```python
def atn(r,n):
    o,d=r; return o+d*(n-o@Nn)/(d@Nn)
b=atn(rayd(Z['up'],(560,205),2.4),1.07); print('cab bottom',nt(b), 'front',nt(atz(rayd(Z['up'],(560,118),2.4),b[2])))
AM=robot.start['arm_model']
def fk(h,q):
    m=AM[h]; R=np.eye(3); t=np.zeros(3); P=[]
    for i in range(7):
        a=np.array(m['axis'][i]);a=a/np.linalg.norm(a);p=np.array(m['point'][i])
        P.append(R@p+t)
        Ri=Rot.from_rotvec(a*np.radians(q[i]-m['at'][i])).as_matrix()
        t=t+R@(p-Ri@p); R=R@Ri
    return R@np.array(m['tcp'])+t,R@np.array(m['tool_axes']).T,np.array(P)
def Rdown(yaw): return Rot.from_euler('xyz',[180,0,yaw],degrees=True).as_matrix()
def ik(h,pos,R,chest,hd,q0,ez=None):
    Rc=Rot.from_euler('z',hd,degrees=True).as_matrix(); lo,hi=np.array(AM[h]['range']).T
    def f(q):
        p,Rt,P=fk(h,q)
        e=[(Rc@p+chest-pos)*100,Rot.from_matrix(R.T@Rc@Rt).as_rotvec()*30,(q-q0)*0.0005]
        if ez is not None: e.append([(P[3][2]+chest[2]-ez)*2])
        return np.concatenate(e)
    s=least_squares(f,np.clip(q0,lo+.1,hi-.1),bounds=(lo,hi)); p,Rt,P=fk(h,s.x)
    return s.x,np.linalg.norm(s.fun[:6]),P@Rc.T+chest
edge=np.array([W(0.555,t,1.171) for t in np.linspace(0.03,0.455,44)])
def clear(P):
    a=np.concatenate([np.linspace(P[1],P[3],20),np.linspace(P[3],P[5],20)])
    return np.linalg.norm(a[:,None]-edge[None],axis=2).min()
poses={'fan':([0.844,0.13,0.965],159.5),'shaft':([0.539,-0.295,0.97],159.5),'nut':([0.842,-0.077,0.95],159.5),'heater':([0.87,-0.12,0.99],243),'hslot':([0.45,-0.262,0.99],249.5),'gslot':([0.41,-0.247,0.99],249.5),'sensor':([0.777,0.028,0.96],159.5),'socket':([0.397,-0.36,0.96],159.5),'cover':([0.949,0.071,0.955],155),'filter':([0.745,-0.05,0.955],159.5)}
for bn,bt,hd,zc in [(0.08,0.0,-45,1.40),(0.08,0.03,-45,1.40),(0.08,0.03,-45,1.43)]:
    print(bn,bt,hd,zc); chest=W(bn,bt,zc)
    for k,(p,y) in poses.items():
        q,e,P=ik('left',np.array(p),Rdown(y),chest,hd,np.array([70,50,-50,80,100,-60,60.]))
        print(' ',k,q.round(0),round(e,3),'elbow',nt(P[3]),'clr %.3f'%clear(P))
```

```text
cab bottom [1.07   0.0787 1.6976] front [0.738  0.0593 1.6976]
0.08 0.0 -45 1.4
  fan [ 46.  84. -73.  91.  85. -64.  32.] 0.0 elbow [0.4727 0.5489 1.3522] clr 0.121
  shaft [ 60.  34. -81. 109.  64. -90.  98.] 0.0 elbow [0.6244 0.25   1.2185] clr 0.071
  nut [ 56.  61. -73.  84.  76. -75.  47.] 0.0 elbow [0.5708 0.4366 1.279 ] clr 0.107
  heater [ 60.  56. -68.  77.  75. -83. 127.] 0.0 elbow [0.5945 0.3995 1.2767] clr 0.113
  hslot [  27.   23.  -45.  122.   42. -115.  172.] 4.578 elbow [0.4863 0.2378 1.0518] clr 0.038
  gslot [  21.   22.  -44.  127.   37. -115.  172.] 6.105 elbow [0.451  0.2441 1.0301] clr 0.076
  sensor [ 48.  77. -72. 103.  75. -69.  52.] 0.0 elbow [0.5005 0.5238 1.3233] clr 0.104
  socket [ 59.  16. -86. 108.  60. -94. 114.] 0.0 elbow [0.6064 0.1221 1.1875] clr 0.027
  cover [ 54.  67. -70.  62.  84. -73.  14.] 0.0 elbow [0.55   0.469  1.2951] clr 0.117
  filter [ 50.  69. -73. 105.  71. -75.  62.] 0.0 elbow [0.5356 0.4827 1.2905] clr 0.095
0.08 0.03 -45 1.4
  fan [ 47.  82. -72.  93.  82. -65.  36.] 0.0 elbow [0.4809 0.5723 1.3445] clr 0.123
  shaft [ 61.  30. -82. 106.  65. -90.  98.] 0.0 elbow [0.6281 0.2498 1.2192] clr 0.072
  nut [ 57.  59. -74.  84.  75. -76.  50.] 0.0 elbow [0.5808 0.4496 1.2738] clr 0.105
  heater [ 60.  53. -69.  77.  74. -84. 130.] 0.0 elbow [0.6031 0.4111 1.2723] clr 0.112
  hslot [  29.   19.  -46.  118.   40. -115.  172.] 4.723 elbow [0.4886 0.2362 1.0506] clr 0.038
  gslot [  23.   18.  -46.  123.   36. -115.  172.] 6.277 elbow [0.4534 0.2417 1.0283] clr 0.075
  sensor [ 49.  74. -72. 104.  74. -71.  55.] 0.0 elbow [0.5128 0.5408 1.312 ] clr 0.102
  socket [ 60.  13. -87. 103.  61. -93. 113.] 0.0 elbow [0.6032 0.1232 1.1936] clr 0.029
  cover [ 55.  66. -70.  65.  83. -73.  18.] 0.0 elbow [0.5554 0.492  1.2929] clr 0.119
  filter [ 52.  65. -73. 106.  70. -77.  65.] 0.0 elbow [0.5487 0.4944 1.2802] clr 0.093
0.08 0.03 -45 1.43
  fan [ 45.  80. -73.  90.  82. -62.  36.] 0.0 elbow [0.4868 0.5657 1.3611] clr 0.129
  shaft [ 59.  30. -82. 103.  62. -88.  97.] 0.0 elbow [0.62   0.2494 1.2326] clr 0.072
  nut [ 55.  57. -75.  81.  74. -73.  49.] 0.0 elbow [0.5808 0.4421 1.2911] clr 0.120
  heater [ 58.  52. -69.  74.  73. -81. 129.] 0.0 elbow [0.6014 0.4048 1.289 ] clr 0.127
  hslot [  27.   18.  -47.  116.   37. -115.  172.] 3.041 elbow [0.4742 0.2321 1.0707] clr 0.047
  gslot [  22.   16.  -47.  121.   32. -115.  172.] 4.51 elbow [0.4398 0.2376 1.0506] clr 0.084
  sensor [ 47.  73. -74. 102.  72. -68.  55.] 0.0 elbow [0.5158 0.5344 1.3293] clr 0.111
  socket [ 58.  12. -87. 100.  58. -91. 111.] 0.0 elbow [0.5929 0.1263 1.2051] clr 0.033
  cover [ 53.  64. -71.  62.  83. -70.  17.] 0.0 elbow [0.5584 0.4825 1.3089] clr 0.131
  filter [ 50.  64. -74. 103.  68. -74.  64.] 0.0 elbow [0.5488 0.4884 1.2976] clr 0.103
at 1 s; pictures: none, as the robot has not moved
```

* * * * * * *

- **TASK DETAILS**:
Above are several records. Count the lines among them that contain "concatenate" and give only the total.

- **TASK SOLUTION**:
2